Adiraja menggeleng pelan sebelum mempersiapkan kuda-kuda. Kedua tangannya mengambil sikap bertarung. Meski terdapat sebilah keris di belakang pinggang, dia memilih untuk bertarung dengan tangan kosong, sebab lawan memilih sedemikian pula.
Sebelum pertarungan benar-benar dimulai, pemilik kedai berlari kecil menghampiri Ayodha yang masih asyik menyantap makanannya.
“Anak, sepertinya sebentar lagi akan terjadi pertarungan yang membahayakan. Anak pergilah cepat-cepat dari kedai ini agar tidak celaka, juga tidak usah membayar hidangan.”
“Tidak mengapa, Bapak. Saya masih lapar, dan udara di luar kedai juga masih dingin. Izinkanlah saya tetap berada di kedaimu ini, setidaknya sampai habis makanan kusantap.

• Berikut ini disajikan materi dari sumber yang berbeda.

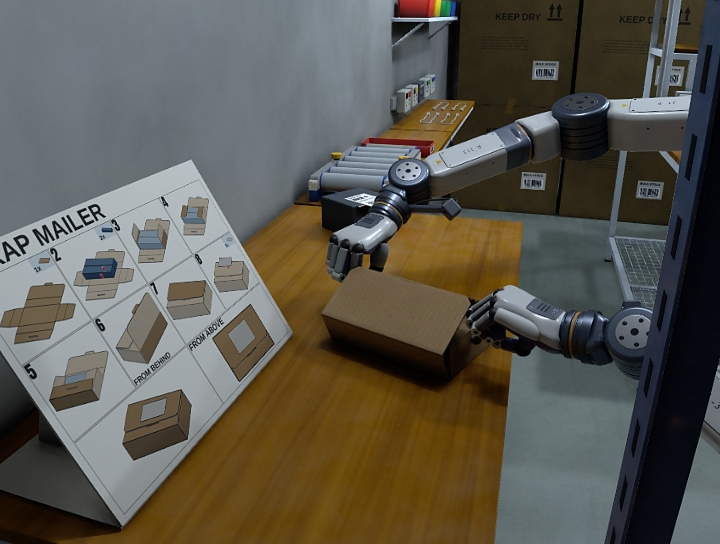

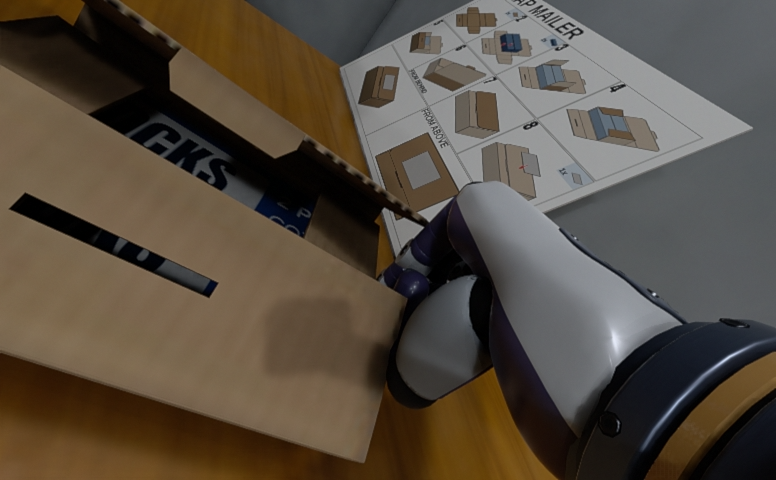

Tidak perlu pula Bapak merisaukan saya, karena sungguh saya tidak akan menyalahkan Bapak terhadap apa pun yang terjadi pada saya.”
Pemilik kedai itu tetap tampak risau sambil sesekali melirik dua pendekar di kedainya yang masih sangat tegang, begitu tegang, sehingga seolah saja pertarungan dapat terjadi kapan saja. Namun ketika dilihatnya kembali senyum percaya diri dari Ayodha, maka segeralah bapak pemilik kedai itu menjadi tenang sehingga dapat ringan kaki melangkah pergi dari meja pemuda itu.
Ayodha kembali menyantap makanannya seperti semula, seolah tidak terjadi apa pun barusan. Sedangkan itu, pengunjung-pengunjung kedai lainnya mulai membubarkan diri, mereka yang bukan pendekar tidak berani menanggung kemungkinan buruk sekecil apa pun.
“Mengapa kau tidak menyerang, wahai prajurit yang mengakui dirinya berasal dari Singasari?” Berkatalah pengembara paruh baya itu dengan nada mengejek.
“Bukankah Kisanak yang menantangku tadi? Sudah sepatutnya aku diam menunggu, sebab sungguh tidak sopan bila aku mendahului penantang.” Adiraja berkata dengan nada yang sungguh terdengar datar, tetapi entah mengapa Pendekar Seribu Langkah yang sedang dihadapinya itu merasa terhina betul.
“Biar kuberi sedikit pelajaran kepada mulutmu itu untuk berbicara lebih sopan kepada orang tua!” Pendekar Seribu Langkah melompat ke hadapan sambil mencabut kelewangnya!